There’s the sound of something snapping as I hit his body and a short grunt before the hands disappear.

My eyes open, my vision blurrier than before. I see a blob of what I assume is a black mask and an uncovered face. Whatever is in my left hand gets slapped over his cheek, causing him to cry out in a breathless voice.

My body spasms, bringing my right arm up in a weaker hit to the same spot that makes him scramble to get away from me. His movements are uncoordinated enough he almost falls on his face. Whatever trash I hit him with got into his eye.

The way I contort to try to suck in air reminds me of a fish flopping around. The first lungful burns my throat and starts a coughing fit. It’s sweet and painful enough to motivate me to move again. My throat is scraped raw by the violence of it.

I roll to my knees, keeping a firm grip on the baton. My wavering path away from his hunched form takes me further into the alley. Something I don’t want.

“You stupid fucking cow!”

If I could speak at the moment, I would applaud him for not immediately falling into calling me a bitch. Then I would lay into his ass about strangling me.

I use a handy dumpster to force myself upright and swing around, still dizzy.

Dizzy enough that I think I’m seeing things when Jake appears over the guy’s shoulder.

He’s so busy clutching his ribs and bent over cursing he doesn’t seem to notice the sweetly smiling man staring at me. A single tap on his shoulder has him trying to spin around, but whatever pain he has in his ribs is making him wobbly. Jake helps by grabbing one bicep to finish the turn.

I stand in stunned silence as Jake grabs the front of his shirt and turns him to slam his body into the wall of a building. The tighter confines of the alley, along with the rows of dumpsters, make it easy to bounce my attacker from surface to surface.

The guy tries to defend himself, but every hit he lands on Jake’s sides or over his elbow to break his hold doesn’t seem to have an effect. Jake is totally focused on slamming him into every available surface. Then he lets him go to return the favor and tenderize his ribs. He’s relentless as the guy immediately tries to bend down to cover his torso. It takes only two vicious punches to the jaw to finish, sending him sprawling onto the trash-littered ground, unconscious.
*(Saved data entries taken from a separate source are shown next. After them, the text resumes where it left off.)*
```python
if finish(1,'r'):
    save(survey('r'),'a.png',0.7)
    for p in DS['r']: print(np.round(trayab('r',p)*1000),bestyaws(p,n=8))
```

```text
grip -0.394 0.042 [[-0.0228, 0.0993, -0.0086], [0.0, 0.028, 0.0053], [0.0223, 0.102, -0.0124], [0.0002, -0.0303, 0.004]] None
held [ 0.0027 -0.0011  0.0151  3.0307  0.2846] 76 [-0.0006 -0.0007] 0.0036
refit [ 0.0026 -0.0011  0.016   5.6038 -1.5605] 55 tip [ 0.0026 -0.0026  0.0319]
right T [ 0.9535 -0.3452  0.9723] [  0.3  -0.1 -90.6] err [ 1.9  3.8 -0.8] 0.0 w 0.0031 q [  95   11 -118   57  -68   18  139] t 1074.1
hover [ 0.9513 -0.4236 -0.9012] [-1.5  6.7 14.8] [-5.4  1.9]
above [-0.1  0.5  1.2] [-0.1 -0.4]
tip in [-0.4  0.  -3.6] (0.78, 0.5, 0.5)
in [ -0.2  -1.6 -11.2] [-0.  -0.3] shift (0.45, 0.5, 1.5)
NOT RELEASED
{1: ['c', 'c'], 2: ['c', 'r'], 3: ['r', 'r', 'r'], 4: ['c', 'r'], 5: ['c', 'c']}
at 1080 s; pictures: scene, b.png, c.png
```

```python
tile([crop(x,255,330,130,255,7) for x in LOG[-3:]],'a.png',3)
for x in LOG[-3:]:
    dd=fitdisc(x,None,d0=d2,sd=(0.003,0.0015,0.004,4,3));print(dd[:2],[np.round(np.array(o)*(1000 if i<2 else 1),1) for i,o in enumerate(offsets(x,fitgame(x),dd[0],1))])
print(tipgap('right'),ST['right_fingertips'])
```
As soon as he’s down, Jake spins to face me, his friendly smile in place. The effect is even more startling because I realize that smile never left his face the entire time he was beating the crap out of the guy.

He’s dressed in a pin-stripe suit that does him a lot of favors. The jacket is open, revealing a buttoned vest over a white shirt and deep purple tie that makes his eyes a brighter blue.He’s gone from cute boy next door to cutthroat businessman in the blink of an eye.

Unsure of how to react, I take a step to the side to ease my way out of the alley. I’m gasping for air desperately now, and the coughing has eased. But my head and neck hurt so badly, and it’s hard to focus. My grip tightens over the baton, slowly trying to bring it into a better position to defend myself. Too slowly.

In a blink, he strides up to me, and a gentle hand goes over my wrist, keeping the weapon down. His other arm wraps around me, jerking my chest into his as his hand goes to my ass and clenches hard enough I wince. It feels like he just clamped me against him and won’t ever let go. He turns us both as if we’re dancing and carefully backs me into the bricks of a building. The smooth way his body maneuvers mine is erotic to my confused senses.

“Hi,” he says softly, heated breaths panting over my face. The only sign he exerted himself a second ago.

All words desert me as the feeling of doom vanishes from my chest. The smile fades from his face and the expression I’ve seen quick flashes of takes over. His eyes seem to sharpen and become more intense. The only difference this time is that he looks less like a mad scientist and more like a serial killer who has his prey cornered. He takes in the swelling at my cheek, the split in my eyebrow, and the new necklace I’m sure is going to turn black and purple soon.

I’m not fighting him. Or putting up any kind of struggle as he fully presses his body to mine. My brain is screaming at me to run while my heart is sayinghey, it’s Jake! He isn’t hurt.He feels even better than he looks. I didn’t realize I was still that concerned for him until the feeling drops away.